Beginnings and Endings

The big concept in therapy is how do we do endings? How do we say to an individual or a family with whom we have been working, “You’re done”?

Our work is about completion, satisfaction, and separation.

At the inception we have to accept that the work will be done, so we decide our work together is done on the day we decide to start.

In the same way, we might ask, “When are we done with parenting our kids?’ We experience completion on the day they make a decision that we have no say in. Their decision is often marked by some ritual – getting married, moving out of the family home, or graduating from university.

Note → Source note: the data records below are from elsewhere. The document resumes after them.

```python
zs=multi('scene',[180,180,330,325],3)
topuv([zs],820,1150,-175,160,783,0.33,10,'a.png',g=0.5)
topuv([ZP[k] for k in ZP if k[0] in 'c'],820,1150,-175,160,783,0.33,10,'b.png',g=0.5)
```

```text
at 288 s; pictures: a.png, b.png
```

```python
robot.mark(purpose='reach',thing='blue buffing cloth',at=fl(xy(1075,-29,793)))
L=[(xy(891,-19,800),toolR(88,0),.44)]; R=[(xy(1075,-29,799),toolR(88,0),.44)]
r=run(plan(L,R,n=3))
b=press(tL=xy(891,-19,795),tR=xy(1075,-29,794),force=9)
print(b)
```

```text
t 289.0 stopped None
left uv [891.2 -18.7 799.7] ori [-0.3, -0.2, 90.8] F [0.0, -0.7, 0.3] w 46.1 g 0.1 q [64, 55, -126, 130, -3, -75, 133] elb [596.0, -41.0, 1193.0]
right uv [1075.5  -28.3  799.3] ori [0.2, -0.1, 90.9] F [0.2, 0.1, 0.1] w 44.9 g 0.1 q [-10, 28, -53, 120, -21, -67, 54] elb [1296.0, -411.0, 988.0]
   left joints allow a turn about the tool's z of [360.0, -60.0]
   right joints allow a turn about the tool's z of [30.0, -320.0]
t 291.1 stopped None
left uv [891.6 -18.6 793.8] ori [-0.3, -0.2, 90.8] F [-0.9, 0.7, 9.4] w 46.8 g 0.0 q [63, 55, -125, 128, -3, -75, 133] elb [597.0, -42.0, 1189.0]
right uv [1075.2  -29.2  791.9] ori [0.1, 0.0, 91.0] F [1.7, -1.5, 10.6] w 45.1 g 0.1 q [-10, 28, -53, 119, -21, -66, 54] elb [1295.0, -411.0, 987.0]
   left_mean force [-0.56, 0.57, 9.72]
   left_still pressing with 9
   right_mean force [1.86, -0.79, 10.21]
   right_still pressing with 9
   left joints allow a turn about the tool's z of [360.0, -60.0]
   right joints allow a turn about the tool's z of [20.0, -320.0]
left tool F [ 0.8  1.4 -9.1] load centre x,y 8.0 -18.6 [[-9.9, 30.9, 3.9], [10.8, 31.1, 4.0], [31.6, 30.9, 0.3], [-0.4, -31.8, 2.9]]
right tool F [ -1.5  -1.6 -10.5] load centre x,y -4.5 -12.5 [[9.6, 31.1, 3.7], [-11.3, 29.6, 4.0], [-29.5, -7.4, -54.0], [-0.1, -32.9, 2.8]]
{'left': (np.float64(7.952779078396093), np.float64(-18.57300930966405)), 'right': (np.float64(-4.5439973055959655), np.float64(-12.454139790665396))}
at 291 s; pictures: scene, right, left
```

It is a psychological event when we suddenly realize our children can manage their own lives, though we might observe their decision-making and perhaps think, “I wouldn’t do it that way but it’s okay that they’re doing it the way they want to.”

Some programs don’t actually think about separation – they think about establishing the relationship, and that comes naturally because we are meeting someone we haven’t met before, and we spend time with them because they come to see us. But how do we do the final part of the therapy, and what does that amount to?

I think we have to do the ending part when we meet the person because what we inform our self with at that point in time is that their life belongs to them. We never actually take over their life in a way that we are going to be accountable and responsible for what they do.

For instance, when we introduce young people to work experience at the start of their vocational process, we want them to have the experience of separation as well as the experience of connecting. If a particular placement doesn’t work for them, it’s just as important as if it was successful because they have had the experience of being there and doing both connecting and separating.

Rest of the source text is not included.